Новая мастерская. Мысль ударила, как током. Место, где можно творить без оглядки на Орден, без страха, что взрыв «Кривошипа» убьет очередного Молота. Место, где знак «Изгоя» может стать просто куском железа, а не клеймом. Элиас кивнул, сжав челюсти. Риск был чудовищным. Глубины не прощали ошибок. Но альтернатива – вечная жизнь в «Ржавом Болте» или под танковым столом Вари.

– Понял, капитан. Откроем двери.

Путь занял пять дней. Они покинули коптящий, грохочущий Лоренхейм на рассвете, когда первые паровозы только начинали свистеть на сортировочных станциях. Их транспортом стал «Скорпион» – бронированная громадина на широких, шарнирных электрических гусеницах, еще одно детище Элиаса, созданное из списанных узлов и его инженерной ярости.

«Скорпион» не ревел, как паровые машины. Он двигался почти бесшумно, лишь с тихим гудением мощных электромоторов и мягким шуршанием гусениц по грунту. Внутри пахло озоном, горячей смазкой и напряженной тишиной. Молот копошился у пулеметной турели, его протез лязгал металлом. «Тень» чистил кинжалы. «Снайпер» собирала свою винтовку с маниакальной точностью. Элиас сидел у пульта управления и сканеров, выведенных из «Регистратора» – мертвого цилиндра Ордена, который он сумел частично оживить для этой миссии. Экран мерцал зеленоватым светом, показывая пустые частотные спектры.

Ландшафт за бронированными иллюминаторами менялся стремительно и пугающе. Буйные пригородные леса сменились холмистыми фермерскими угодьями, затем – вырубками и заброшенными шахтами. Потом начались Пустоши. Сначала это были лишь участки выжженной земли, потом – сплошное море серо-бурой, потрескавшейся глины, усеянное остовами мертвых деревьев, похожих на гигантские кости. Воздух стал сухим, колючим, пахнущим пылью и пеплом. Небо, некогда затянутое дымом Лоренхейма, здесь было огромным и пустым, блекло-голубым куполом, под которым «Скорпион» казался жалким жуком.

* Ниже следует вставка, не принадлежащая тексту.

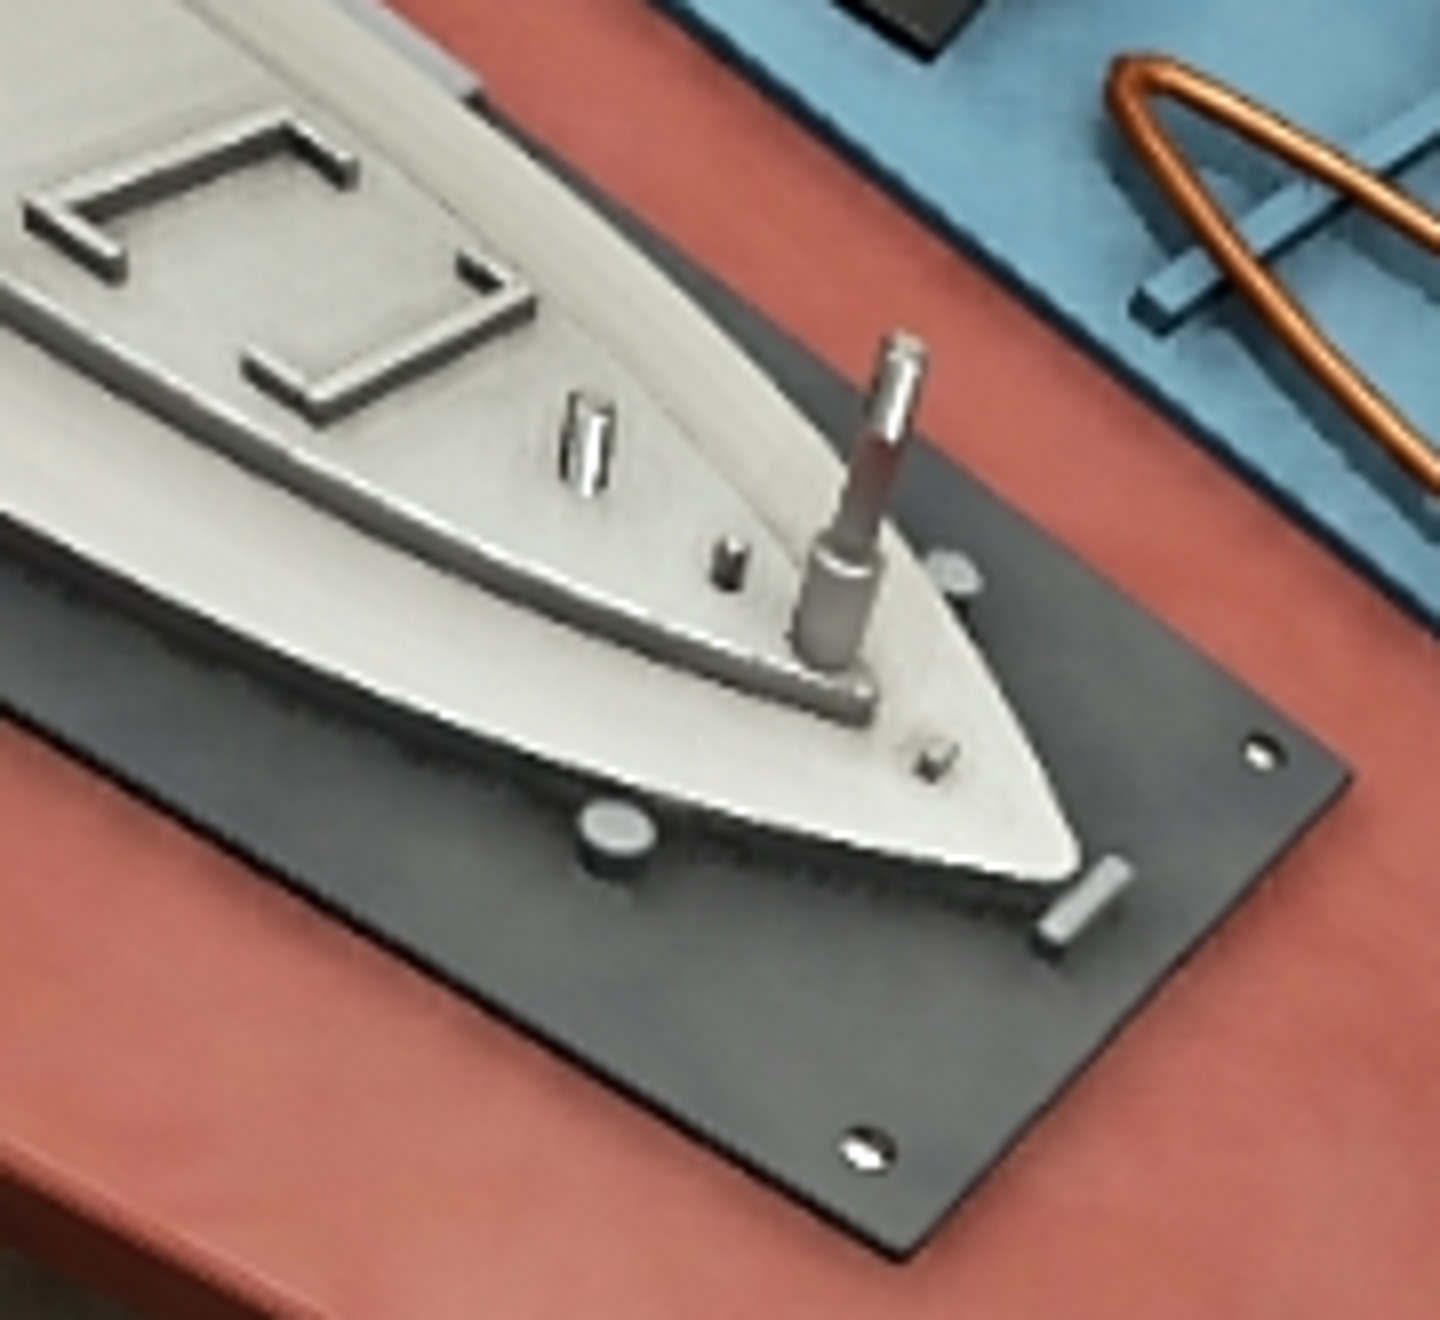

На третий день пути сканеры «Регистратора» запищали тревожно. Стрелка компаса завертелась, как угорелая. Воздух за иллюминаторами начал мерцать, словно над раскаленным металлом. Элиас почувствовал легкое покалывание на коже, знакомое по работе с нестабильными кварцами. Его собственные кристаллы в инструментах отозвались глухим нытьем.

– Аномалия, – пробурчал он, регулируя чувствительность сканера. – Геомагнитная буря? Или что-то другое…

– Просто Глубины, механик, – хрипло отозвался Молот, не отрывая глаз от прицела турели. – Здесь все не так. Земля помнит.

На пятый день, когда запасы воды и топлива для генератора «Скорпиона» начали вызывать опасения, руины возникли на горизонте. Сначала как смутная дымка, искаженная маревами. Потом проступили очертания. Это не были руины замка или города. Это был скелет исполинского, чудовищного зверя, вмурованный в камень веков.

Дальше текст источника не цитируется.